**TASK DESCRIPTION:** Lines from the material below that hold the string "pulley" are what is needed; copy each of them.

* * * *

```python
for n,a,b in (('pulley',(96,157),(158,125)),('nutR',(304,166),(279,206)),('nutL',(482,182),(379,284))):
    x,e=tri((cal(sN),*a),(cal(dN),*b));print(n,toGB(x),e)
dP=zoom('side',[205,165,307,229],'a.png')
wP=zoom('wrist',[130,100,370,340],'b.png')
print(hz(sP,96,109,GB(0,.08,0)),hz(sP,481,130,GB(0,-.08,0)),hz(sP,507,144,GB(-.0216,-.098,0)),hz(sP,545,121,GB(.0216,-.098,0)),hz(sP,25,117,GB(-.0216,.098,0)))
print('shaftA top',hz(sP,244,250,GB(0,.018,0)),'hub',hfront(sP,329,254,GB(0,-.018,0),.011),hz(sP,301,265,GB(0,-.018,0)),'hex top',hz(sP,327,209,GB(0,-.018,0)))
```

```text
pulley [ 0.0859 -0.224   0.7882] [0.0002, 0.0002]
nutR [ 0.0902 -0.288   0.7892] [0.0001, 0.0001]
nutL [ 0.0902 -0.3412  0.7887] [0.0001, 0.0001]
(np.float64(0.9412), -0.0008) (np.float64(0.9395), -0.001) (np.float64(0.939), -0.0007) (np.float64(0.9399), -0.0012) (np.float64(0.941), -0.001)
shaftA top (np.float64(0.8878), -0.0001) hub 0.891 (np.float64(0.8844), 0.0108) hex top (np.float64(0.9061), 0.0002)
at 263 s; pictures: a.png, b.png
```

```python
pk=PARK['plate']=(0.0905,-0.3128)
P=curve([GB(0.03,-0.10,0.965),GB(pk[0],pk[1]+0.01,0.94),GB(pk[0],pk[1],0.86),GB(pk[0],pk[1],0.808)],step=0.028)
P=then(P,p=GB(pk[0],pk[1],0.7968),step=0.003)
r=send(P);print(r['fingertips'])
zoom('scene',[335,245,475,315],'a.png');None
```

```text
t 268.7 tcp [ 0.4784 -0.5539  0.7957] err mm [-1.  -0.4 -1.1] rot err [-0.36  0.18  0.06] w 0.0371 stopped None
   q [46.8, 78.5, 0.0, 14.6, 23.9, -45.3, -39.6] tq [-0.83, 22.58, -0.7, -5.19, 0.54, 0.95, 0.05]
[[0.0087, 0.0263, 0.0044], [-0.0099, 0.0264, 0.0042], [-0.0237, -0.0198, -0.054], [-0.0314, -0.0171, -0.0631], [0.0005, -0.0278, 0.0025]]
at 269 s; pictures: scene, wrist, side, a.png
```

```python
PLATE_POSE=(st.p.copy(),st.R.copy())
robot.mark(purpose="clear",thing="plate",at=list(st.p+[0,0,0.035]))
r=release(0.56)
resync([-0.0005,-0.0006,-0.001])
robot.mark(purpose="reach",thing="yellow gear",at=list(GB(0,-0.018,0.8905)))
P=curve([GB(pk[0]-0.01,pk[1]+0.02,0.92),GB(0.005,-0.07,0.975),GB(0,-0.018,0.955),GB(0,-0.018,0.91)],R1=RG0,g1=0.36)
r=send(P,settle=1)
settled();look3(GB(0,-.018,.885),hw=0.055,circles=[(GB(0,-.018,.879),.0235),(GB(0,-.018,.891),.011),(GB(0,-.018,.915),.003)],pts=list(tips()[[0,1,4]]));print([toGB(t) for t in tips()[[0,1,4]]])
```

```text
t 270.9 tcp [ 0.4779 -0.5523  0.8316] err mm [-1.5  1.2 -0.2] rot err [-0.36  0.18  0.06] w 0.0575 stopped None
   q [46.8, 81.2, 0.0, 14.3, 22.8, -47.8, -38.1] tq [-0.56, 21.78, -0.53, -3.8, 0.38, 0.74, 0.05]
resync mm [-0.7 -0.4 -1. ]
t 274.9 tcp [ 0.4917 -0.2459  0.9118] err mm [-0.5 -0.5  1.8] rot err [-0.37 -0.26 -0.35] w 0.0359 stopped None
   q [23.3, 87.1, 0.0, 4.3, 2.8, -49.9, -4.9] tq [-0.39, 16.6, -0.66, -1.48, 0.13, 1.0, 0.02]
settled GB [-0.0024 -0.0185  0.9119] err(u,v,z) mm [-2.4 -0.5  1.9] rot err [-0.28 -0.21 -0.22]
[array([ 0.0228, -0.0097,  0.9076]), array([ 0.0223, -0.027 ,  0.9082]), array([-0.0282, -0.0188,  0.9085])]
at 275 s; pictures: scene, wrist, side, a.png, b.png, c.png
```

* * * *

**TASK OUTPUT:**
for n,a,b in (('pulley',(96,157),(158,125)),('nutR',(304,166),(279,206)),('nutL',(482,182),(379,284))):
pulley [ 0.0859 -0.224   0.7882] [0.0002, 0.0002]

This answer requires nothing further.